The data were follow-up findings from the CA209-003 phase I trial, presented at the 2012 ASCO Annual Meeting. That earlyphase study found that nivolumab, then called BMS-936558, exhibited substantial activity in melanoma, renal cell carcinoma (RCC), and non-small cell lung cancer (NSCLC).
Patients with melanoma who participated in the study had stage IV disease and had been heavily pretreated, with 25% having undergone three or more prior therapies and 63% experiencing two or more prior therapies. The trial evaluated five dosages, with patients receiving nivolumab intravenously every 2 weeks for up to 2 years (≤12 cycles at 4 doses/cycle) at doses ranging from 0.1 mg/kg to 10 mg/kg.
In the follow-up results presented at ASCO 2013, 33 out of 107 (31%) patients with melanoma experienced tumor shrinkage of at least 30% as defined by RECIST. The median overall survival (OS) across all dosages was 16.8 months, and there was a higher OS of 20.3 months for the 3-mg/kg dose, which will be used in subsequent studies. The 1- and 2-year survival rates were estimated at 62% and 43%, respectively.
Of 17 trial participants who stopped taking nivolumab for reasons other than disease progression, 12 remained progression- free for at least 12 weeks. Eight of those 12 patients have not relapsed.
The rate of grade 3/4 adverse events (AEs) overall was 14%, immune-specific AEs were limited to 5% of patients, and only 6% of the participants discontinued treatment due to toxicity, according to lead author Mario Sznol, MD, professor of Medical Oncology at the Yale Cancer Center in New Haven, Connecticut. There were no new safety signals or drug-related pneumonitis deaths. Sznol noted that there were 3 deaths in the CA209-003 study linked to pneumonitis, but that more vigilance and better side-effect management had mitigated that concern.
“The bottom line is that durability of responses have held up,” said Sznol. Although nivolumab has not yet been evaluated in a randomized study, “it makes us feel confident that when this goes to a phase III trial, this will show real benefit for patients.”

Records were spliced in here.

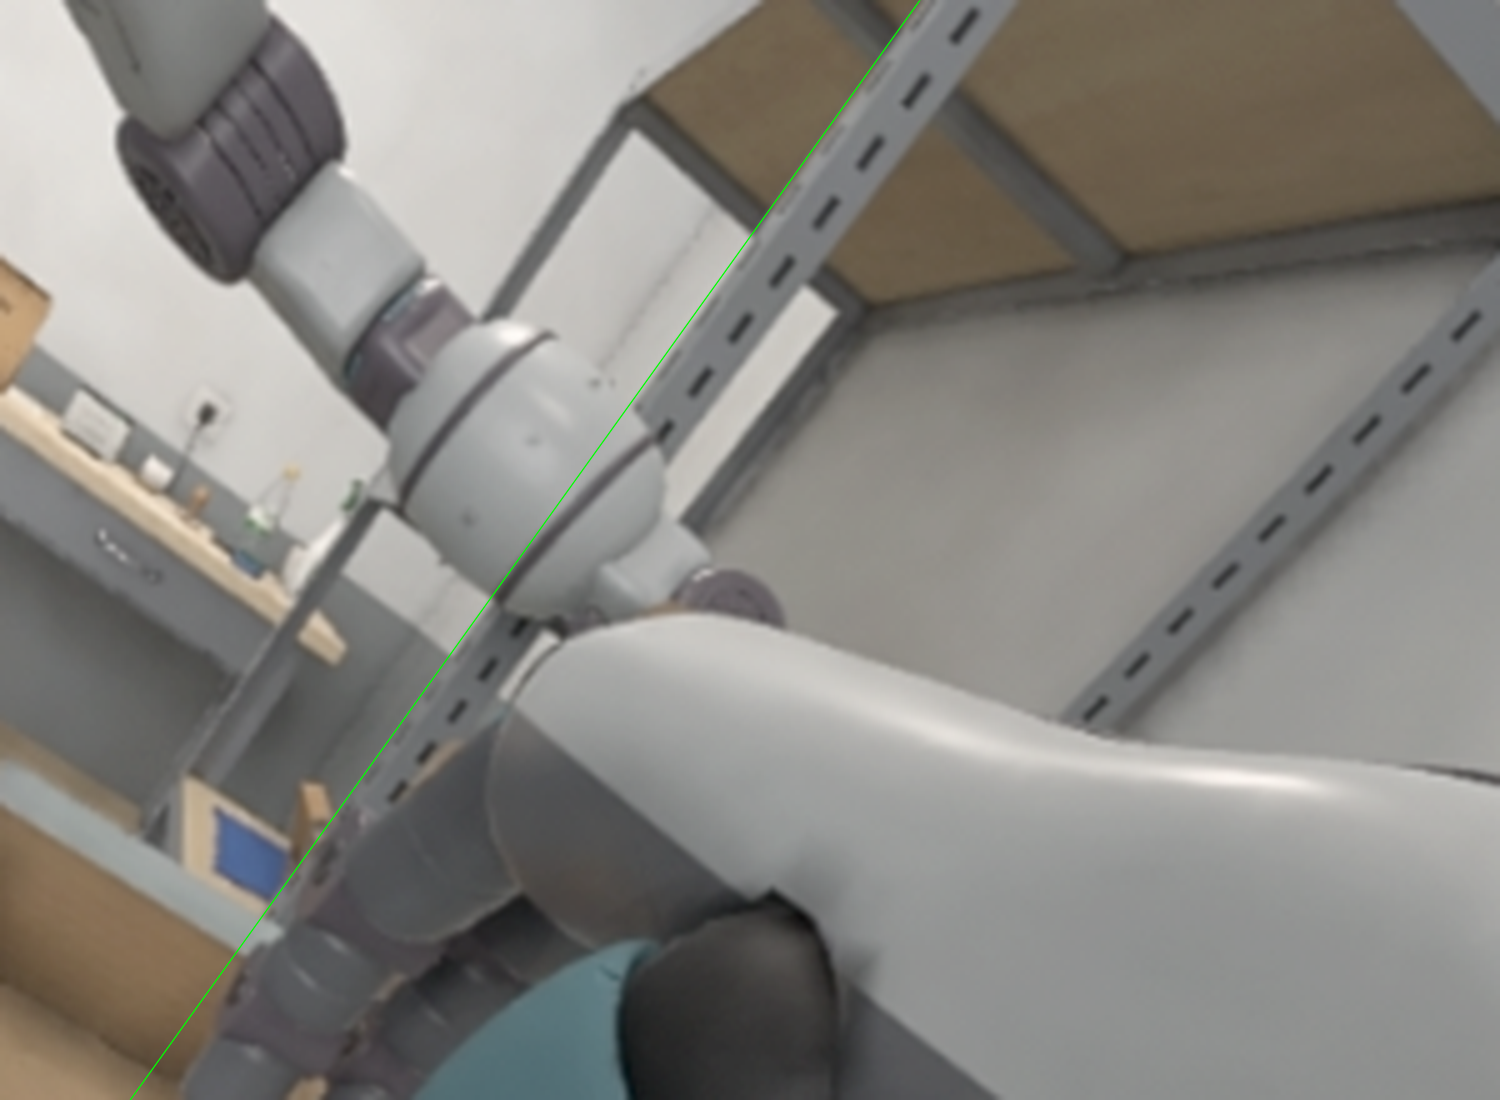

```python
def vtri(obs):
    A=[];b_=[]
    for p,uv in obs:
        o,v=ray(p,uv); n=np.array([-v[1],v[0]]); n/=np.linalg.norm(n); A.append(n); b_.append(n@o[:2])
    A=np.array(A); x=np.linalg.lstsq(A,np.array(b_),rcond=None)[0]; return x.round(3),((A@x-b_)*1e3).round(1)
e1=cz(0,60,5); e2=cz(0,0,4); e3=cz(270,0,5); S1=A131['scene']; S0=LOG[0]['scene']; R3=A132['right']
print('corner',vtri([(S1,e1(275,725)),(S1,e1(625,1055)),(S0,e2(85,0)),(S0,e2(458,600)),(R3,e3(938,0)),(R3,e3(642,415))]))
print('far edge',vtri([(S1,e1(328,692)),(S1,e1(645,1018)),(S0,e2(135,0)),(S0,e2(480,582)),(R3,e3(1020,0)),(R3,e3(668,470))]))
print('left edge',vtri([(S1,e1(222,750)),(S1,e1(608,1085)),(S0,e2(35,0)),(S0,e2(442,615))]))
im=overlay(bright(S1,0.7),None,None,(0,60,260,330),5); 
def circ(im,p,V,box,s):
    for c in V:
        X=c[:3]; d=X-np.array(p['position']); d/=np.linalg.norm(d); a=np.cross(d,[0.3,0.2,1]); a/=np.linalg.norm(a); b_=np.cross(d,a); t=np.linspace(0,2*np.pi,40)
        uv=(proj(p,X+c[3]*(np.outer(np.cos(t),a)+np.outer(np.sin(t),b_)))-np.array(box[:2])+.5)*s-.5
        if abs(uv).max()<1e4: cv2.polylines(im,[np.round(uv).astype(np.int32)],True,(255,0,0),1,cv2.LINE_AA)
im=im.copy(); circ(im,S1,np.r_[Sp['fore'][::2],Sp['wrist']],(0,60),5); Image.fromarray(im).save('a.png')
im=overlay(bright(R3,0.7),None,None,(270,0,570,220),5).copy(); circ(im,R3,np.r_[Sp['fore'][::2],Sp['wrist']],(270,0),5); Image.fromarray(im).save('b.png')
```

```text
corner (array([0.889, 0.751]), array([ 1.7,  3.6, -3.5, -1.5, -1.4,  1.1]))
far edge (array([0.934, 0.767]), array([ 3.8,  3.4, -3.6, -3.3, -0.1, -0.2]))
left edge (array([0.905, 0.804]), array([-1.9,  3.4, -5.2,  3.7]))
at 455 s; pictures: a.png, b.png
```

Thus far, nivolumab’s potential to improve survival outcomes for patients compares favorably with other therapies for previously treated patients, Sznol said, noting that median survival is approximately 16 months for patients with BRAF-mutated melanoma treated with vemurafenib, 10 months for those treated with ipilimumab, and 9 months for chemotherapy.
The data help fuel continuing excitement over the potential of the PD-1 immune checkpoint blockade strategy, which has shown evidence of activity in several tumor types. “PD-1 blockade is a breakthrough strategy for the treatment of cancer,” Sznol said. “As time goes on, this will be a therapy that will be active in many diseases, or at least in a subset of patients in many different diseases.”
Bristol-Myers Squibb, which is developing nivolumab, said in a press release that promising phase I studies have prompted the company to accelerate its development program for the agent, with seven potentially registrational trials under way in advanced melanoma, NSCLC, and RCC.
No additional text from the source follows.